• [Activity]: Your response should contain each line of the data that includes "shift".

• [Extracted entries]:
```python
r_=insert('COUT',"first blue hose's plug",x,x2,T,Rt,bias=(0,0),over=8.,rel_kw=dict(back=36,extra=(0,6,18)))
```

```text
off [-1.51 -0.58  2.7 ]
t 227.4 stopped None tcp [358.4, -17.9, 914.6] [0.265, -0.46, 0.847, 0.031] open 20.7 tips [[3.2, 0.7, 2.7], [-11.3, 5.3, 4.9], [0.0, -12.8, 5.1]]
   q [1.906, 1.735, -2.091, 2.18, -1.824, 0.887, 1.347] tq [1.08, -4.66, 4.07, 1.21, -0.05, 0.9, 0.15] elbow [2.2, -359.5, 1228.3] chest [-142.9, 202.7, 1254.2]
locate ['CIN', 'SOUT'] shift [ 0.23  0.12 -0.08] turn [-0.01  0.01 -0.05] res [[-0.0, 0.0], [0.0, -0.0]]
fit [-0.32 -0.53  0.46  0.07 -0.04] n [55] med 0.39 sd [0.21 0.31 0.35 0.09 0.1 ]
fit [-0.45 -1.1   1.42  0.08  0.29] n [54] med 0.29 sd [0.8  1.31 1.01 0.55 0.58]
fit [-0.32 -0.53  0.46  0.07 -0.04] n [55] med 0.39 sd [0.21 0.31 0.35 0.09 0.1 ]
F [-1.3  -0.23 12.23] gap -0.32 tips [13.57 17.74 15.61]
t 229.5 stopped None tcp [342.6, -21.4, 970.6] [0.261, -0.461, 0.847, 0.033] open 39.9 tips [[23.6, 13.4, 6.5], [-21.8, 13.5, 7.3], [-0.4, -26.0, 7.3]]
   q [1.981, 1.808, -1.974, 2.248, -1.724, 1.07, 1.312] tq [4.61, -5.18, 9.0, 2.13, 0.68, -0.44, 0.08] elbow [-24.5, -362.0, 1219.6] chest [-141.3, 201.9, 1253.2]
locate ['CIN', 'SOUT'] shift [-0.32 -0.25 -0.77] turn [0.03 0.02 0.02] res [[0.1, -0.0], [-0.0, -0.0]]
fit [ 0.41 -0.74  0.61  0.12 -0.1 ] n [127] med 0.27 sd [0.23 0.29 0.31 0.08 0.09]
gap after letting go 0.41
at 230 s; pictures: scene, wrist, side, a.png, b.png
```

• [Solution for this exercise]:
locate ['CIN', 'SOUT'] shift [ 0.23  0.12 -0.08] turn [-0.01  0.01 -0.05] res [[-0.0, 0.0], [0.0, -0.0]]
locate ['CIN', 'SOUT'] shift [-0.32 -0.25 -0.77] turn [0.03 0.02 0.02] res [[0.1, -0.0], [-0.0, -0.0]]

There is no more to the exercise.